I was humiliated because my friends were worried that I would die, but the need to use drugs was stronger, and as soon as they released me from the hospital, I went back to where I was before. I wish I could say that after my last overdose I “saw the light.” But by the end, my drug use was so out of control and I was so full of despair, death seemed like the least of my problems. Every day was about getting more drugs. Like a lot of women I had to trade sex for drugs. I did all the things I said I would never do. I hated myself and everyone around me. I did not care that I was covered in bruises and that my hair was falling out. I did not care that my arms were scarred with track marks. Despite all this insanity, I knew I was going to die if I kept going. Either someone was going to kill me out on the streets or I was going to overdose again and not survive like my best friend, girlfriend, and countless acquaintances.
I feel it’s important to mention here that even though I was strung out for those eighteen years, I did a lot of amazing things. I graduated from college with honors and was the only one in my family to go to college. I married the love of my life. I helped raise a boy born with HIV after his mother, a close friend of mine, died of AIDS. I also co-founded an HIV prevention program for drug users where I served as director for 13 years. I don’t know how I was able to hold it together so well in the first half of my drug using experience. Somehow, I was able to balance all the “normal” things I was doing in my life with the heroin addiction.

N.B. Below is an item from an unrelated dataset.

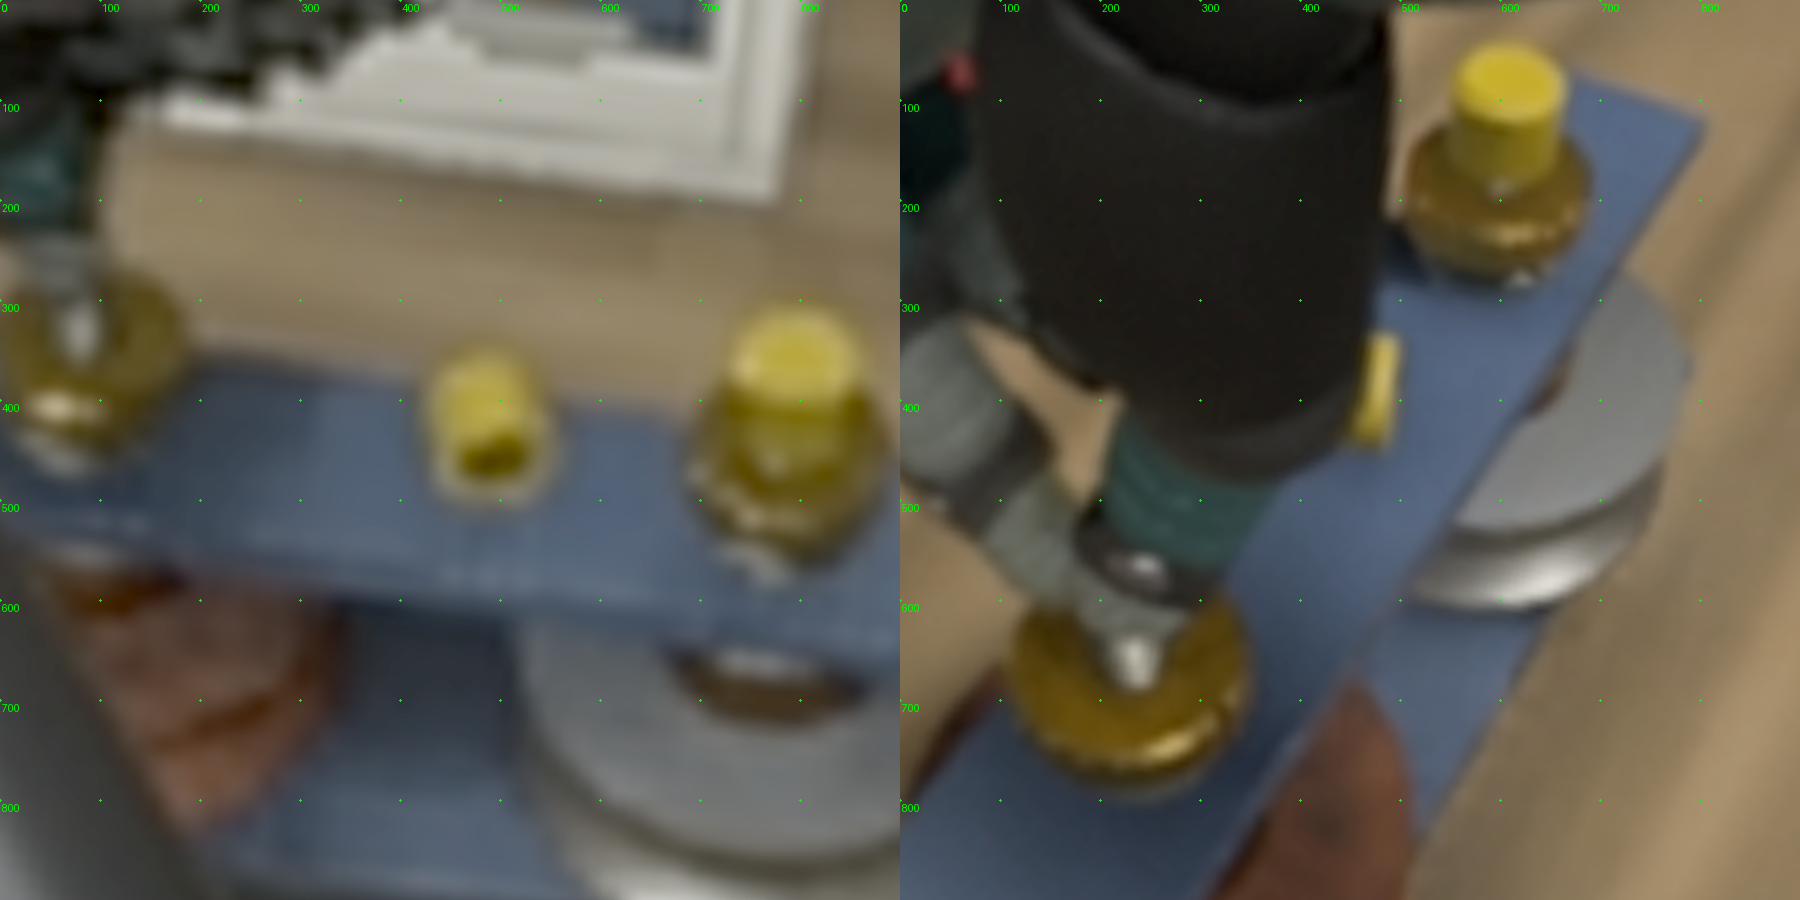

Towards the end, however, I was completely consumed by drugs. But even then, there was still a small part of me that wanted to live. It was this part of me that went to my first Narcotics Anonymous meeting. Here I ran into someone I knew from my time working in the HIV prevention center, and who I trusted enough to ask for help. By some complete miracle he was able to get me into treatment right away. Because I now work in the treatment industry, I know what an extraordinary thing that was. Most addicts can’t get help when they need it unless they have the financial means to pay for it. Like most addicts I didn’t have any money, but was able to get help despite this fact, and am alive today because of it.
Believe it or not, entering treatment was the most difficult thing I have ever done in my life. Infinitely harder than being strung-out. Once the drugs left my system, I felt as if I couldn’t breathe. Living without drugs for someone who has used them their whole lives feels the way I imagine a fish out of water would feel. I was consumed with panic and felt like I was going to die every minute of every day. But the longer I stayed in the treatment program and let the people who worked there love me, the easier it got. They taught me the importance of reaching out for help by getting a sponsor and working the twelve steps of Narcotics Anonymous. They taught me that I could survive feelings, no matter how big or small, if I share them with someone else who has been where I have been. I learned what it means to be in the “flow of life”: to have a job, pay my rent, walk my dog – all the seemingly mundane things, that for someone like me have become the source of an incredible sense of accomplishment and serenity.
I am clearly not the same person I was five years ago. I am full of light. I laugh and I smile. I am not my pain and my past. My childhood and the ensuing years of addiction do not define me. I was lucky to get a second chance at a life that I never dreamed was possible. In a way I am grateful for these past experiences, and have come to terms with it, as the lessons I learned in the process are what allows me to be of help to other addicts in recovery.